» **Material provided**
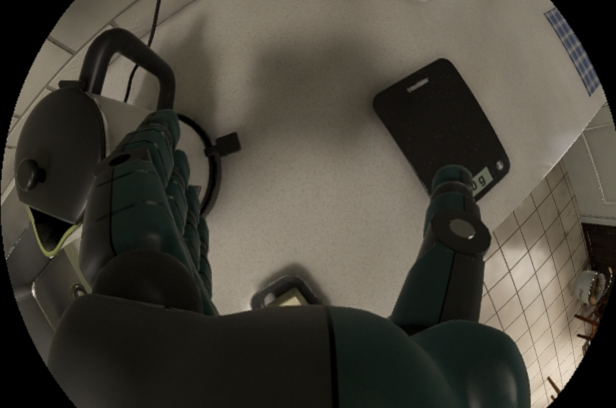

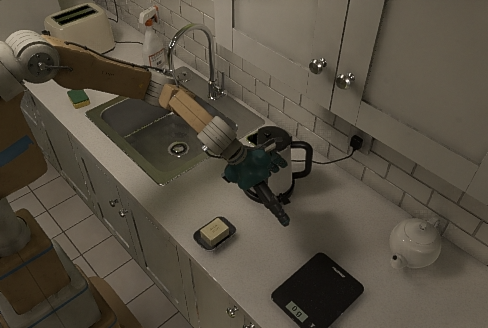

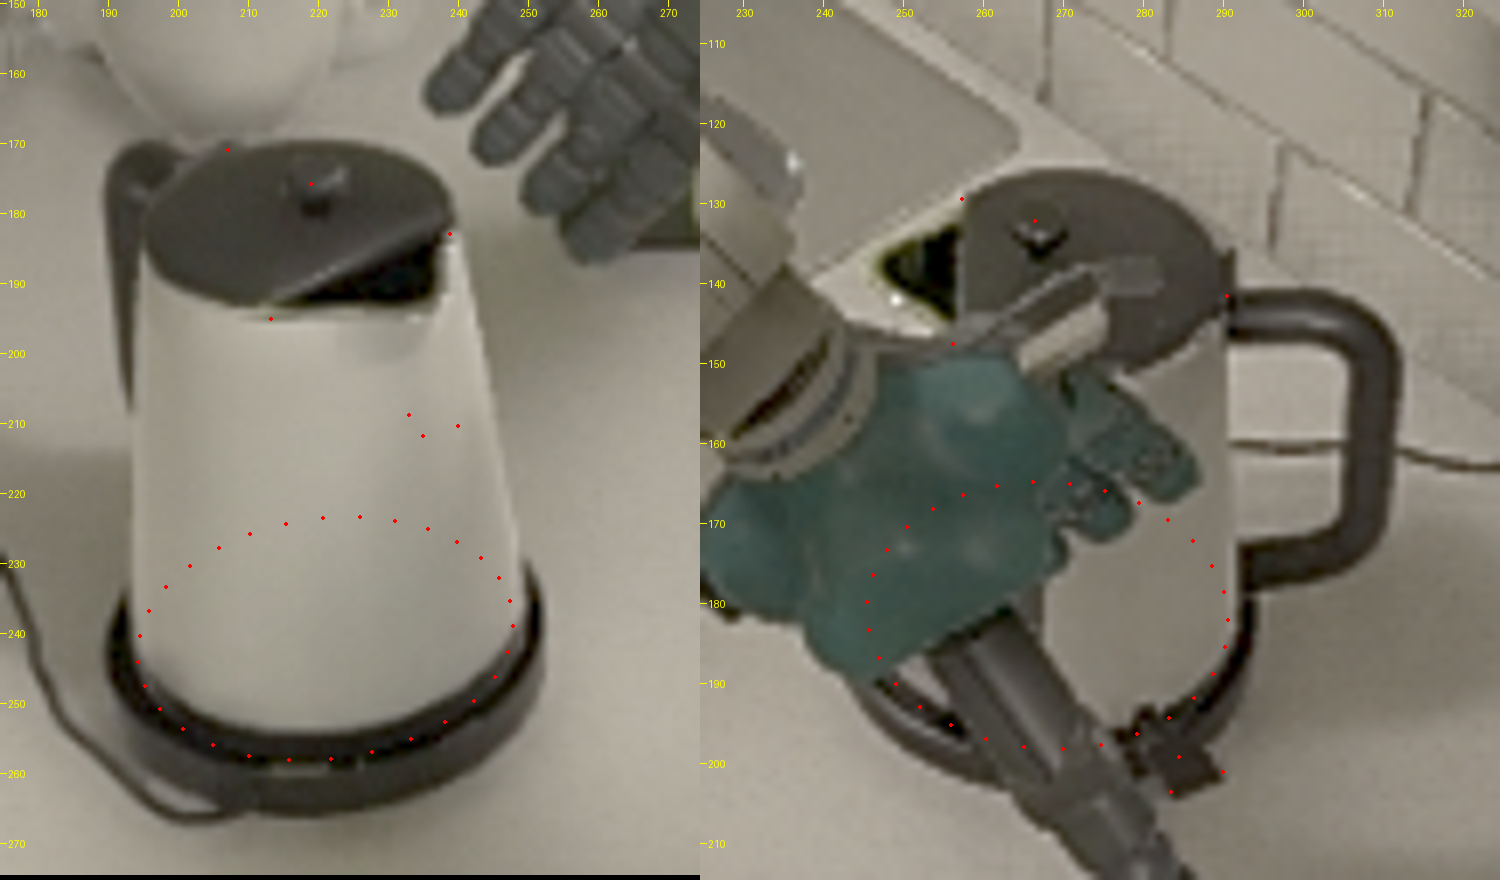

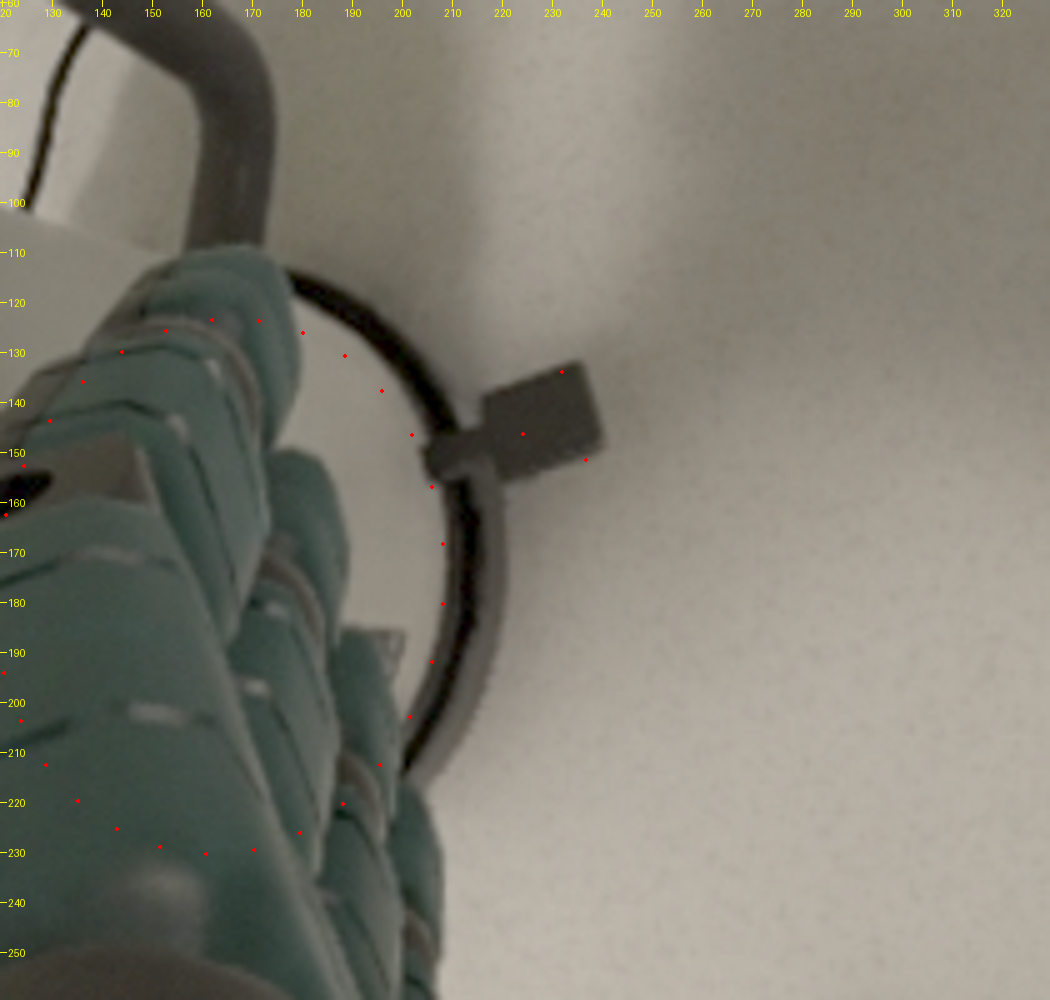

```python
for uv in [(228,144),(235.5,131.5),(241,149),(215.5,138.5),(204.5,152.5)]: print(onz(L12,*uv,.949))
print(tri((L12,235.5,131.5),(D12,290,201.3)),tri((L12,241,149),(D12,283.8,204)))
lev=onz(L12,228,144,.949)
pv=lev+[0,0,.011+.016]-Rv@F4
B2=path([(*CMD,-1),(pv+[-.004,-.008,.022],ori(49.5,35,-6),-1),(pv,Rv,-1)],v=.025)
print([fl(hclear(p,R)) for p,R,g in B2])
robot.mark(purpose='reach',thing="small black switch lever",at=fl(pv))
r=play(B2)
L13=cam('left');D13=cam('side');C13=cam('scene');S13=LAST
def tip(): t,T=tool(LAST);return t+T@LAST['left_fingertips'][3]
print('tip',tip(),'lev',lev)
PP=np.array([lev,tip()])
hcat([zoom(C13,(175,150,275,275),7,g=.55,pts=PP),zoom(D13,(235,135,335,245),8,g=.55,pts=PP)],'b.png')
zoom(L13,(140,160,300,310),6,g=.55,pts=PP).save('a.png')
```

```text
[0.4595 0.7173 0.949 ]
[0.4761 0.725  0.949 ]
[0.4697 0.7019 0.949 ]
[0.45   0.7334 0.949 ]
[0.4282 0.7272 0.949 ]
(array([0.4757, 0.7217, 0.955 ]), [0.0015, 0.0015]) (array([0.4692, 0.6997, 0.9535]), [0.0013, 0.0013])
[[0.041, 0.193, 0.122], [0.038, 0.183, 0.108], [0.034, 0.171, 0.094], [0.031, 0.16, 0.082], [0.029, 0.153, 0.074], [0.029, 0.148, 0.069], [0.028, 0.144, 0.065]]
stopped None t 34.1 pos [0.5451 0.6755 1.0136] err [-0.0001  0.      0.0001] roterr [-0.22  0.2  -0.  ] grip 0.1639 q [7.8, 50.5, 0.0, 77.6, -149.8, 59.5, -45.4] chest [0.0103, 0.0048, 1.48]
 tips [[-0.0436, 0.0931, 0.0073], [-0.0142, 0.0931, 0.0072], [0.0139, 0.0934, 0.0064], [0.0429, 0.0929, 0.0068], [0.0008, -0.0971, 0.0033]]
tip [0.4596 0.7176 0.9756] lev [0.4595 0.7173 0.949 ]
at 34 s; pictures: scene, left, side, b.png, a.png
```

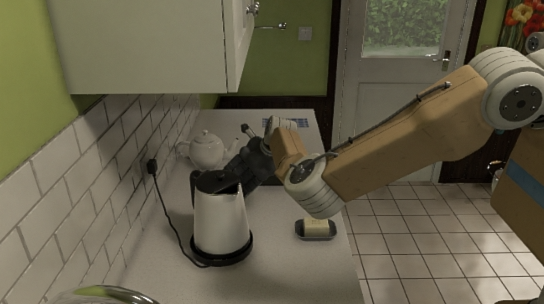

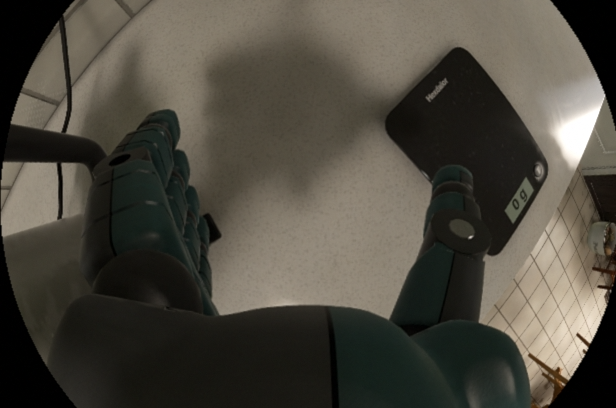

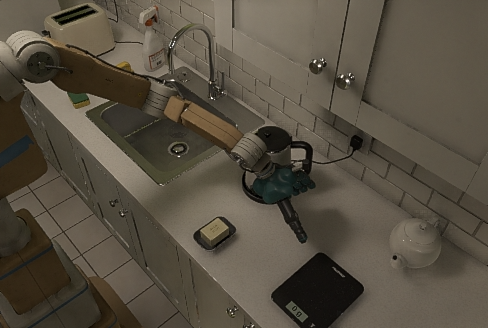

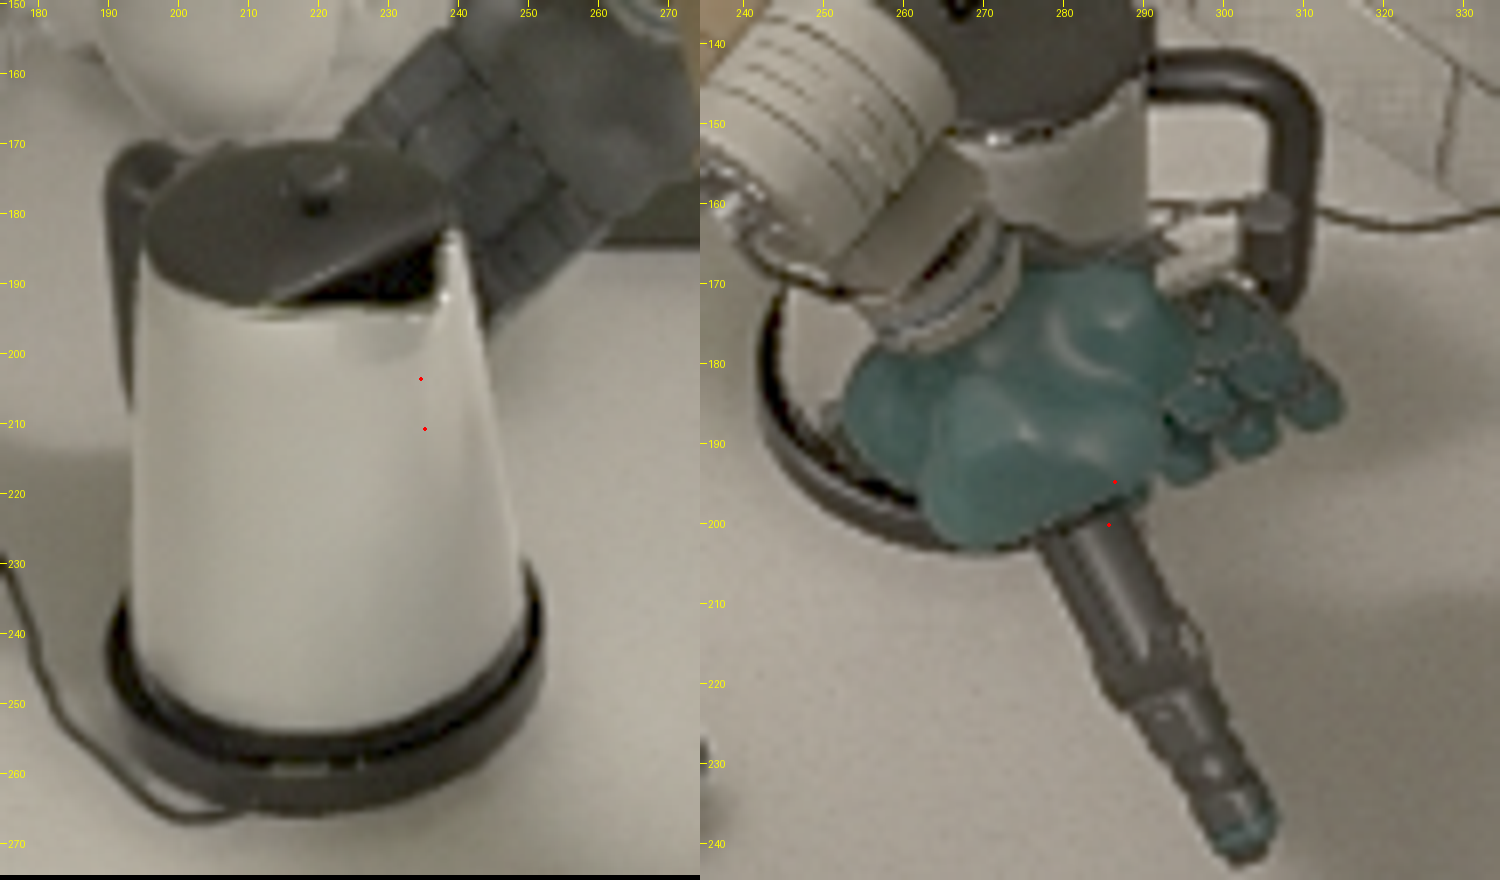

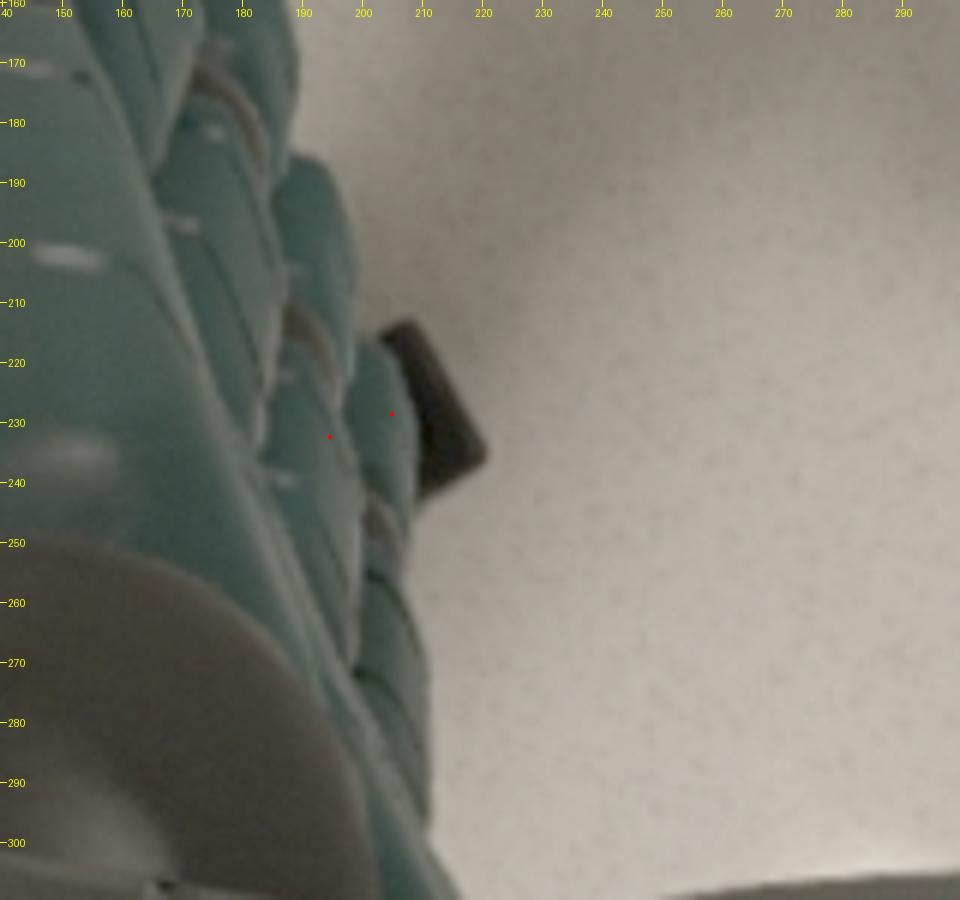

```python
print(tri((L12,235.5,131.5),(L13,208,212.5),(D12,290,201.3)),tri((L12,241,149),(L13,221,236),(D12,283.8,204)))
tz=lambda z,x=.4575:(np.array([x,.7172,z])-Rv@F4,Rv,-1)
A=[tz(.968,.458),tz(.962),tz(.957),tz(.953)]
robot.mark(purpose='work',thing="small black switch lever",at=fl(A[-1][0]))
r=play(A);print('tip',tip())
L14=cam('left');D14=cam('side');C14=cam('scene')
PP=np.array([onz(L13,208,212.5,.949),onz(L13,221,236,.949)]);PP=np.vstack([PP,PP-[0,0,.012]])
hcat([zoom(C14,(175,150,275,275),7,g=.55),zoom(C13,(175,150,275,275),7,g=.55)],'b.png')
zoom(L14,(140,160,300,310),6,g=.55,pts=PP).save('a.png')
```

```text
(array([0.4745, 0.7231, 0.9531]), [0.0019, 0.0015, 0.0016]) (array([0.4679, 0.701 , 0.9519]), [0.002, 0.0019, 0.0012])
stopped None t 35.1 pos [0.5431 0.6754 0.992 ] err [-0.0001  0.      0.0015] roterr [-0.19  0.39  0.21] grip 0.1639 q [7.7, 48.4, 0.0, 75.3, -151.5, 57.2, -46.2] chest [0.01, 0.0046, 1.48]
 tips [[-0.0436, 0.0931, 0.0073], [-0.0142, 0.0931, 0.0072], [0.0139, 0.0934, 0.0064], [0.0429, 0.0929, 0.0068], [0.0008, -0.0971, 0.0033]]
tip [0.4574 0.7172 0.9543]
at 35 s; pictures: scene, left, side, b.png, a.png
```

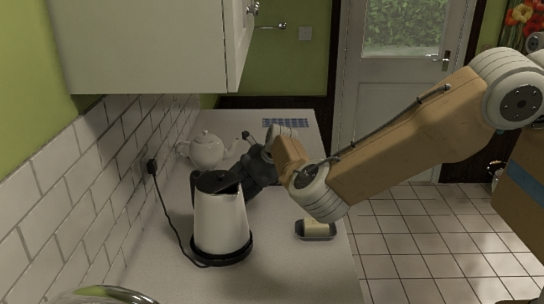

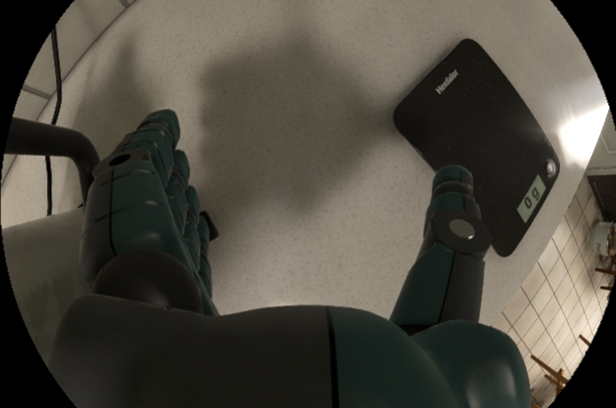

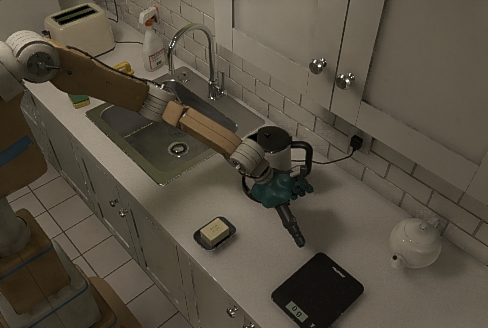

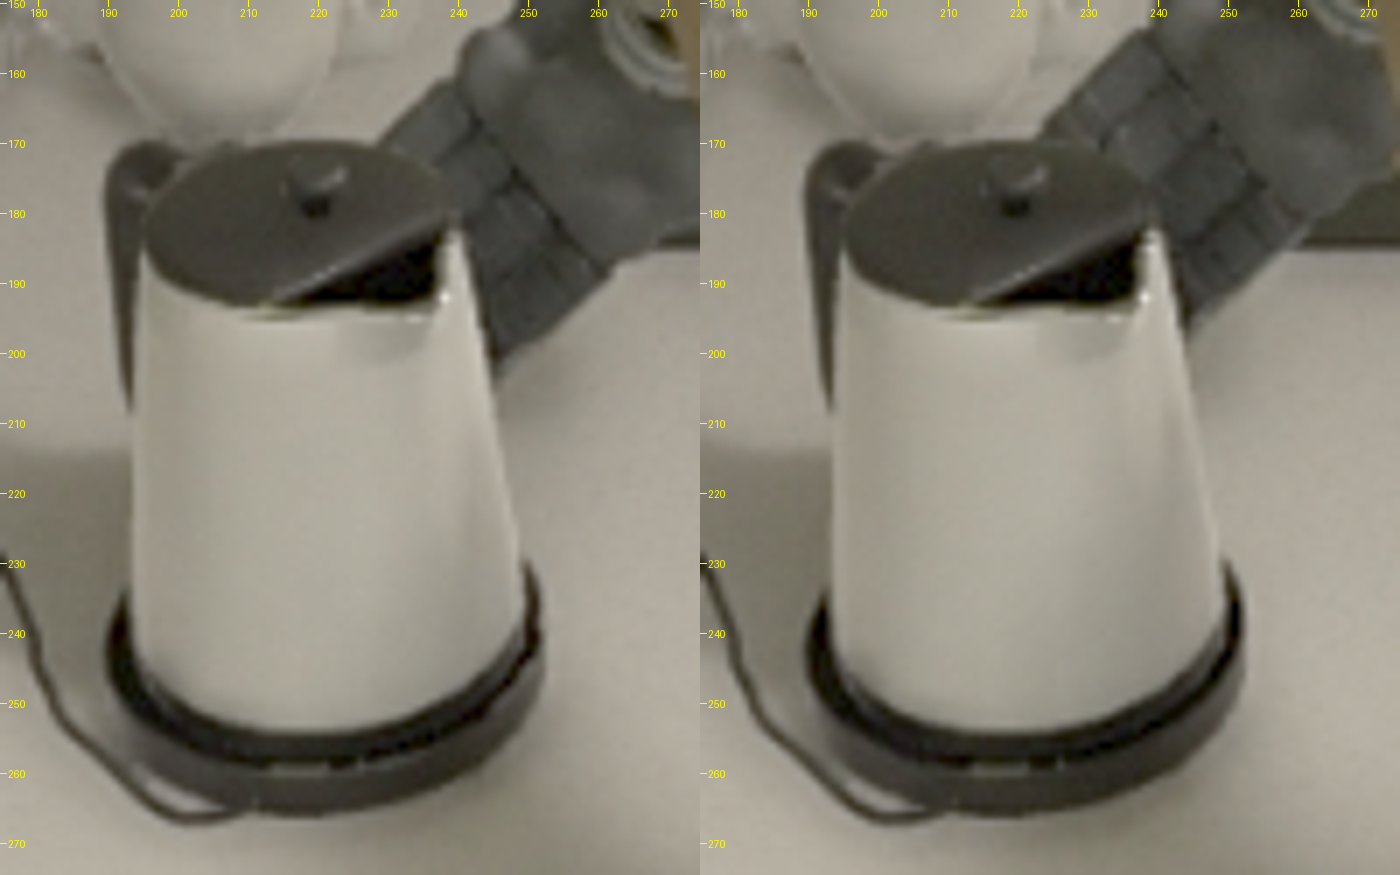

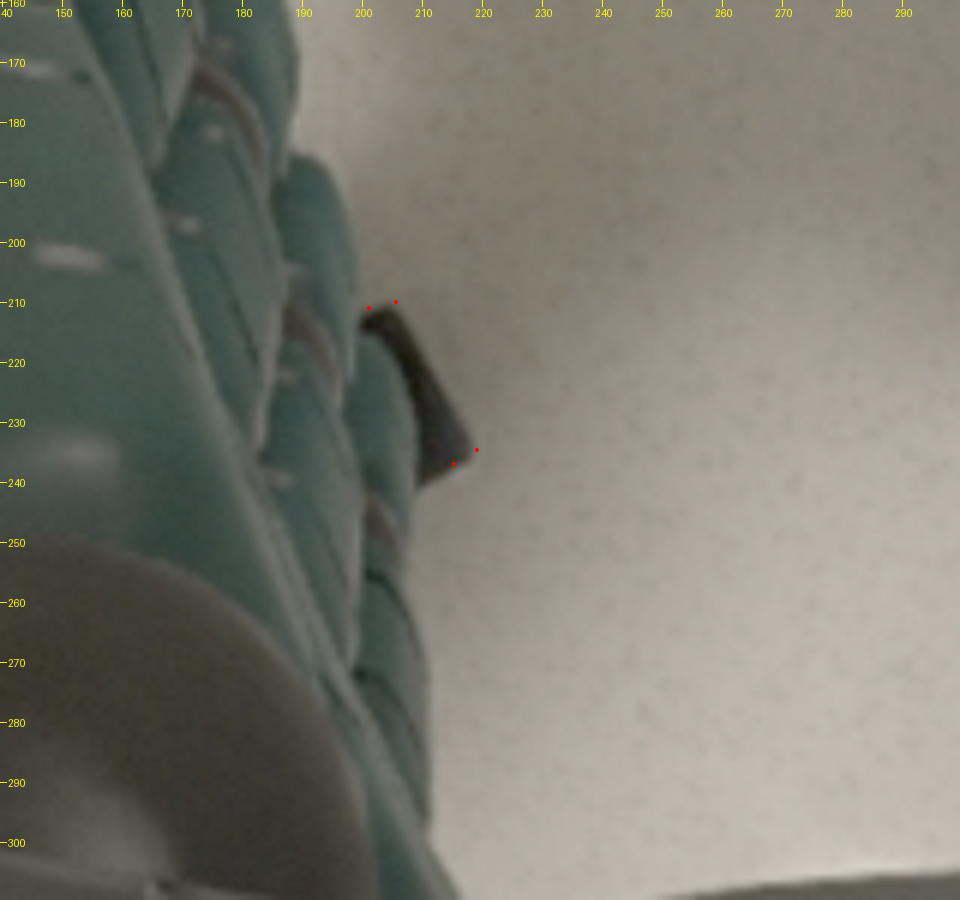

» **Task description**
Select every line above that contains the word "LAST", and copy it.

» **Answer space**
L13=cam('left');D13=cam('side');C13=cam('scene');S13=LAST
def tip(): t,T=tool(LAST);return t+T@LAST['left_fingertips'][3]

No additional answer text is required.